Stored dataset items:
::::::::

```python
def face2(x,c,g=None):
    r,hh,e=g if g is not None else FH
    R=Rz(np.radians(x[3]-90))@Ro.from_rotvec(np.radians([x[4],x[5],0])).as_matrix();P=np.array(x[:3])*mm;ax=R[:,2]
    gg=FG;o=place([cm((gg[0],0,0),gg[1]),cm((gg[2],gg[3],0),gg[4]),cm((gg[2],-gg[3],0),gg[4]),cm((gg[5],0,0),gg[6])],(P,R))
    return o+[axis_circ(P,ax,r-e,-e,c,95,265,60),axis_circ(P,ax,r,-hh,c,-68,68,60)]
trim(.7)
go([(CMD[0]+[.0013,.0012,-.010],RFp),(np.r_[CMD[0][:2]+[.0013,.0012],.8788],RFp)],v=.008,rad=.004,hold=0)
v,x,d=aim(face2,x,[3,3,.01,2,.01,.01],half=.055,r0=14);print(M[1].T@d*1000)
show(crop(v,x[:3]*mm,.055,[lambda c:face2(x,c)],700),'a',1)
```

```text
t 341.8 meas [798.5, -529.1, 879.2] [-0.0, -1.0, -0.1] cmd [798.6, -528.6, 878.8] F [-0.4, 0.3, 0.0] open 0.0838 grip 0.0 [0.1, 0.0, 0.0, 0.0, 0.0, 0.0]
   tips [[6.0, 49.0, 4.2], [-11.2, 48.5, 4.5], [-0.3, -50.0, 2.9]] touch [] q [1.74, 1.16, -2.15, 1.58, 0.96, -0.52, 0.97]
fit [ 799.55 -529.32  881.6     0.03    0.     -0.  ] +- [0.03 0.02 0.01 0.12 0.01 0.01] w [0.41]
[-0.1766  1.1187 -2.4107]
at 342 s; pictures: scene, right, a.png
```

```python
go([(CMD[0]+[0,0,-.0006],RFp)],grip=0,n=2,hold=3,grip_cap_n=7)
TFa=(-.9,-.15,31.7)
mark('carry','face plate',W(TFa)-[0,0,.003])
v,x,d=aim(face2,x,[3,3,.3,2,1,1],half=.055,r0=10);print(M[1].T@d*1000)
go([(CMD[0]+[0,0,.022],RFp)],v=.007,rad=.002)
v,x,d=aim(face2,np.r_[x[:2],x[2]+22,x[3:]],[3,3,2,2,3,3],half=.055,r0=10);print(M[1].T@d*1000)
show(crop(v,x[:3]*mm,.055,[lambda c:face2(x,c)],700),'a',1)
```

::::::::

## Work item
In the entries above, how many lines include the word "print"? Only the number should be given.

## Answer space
3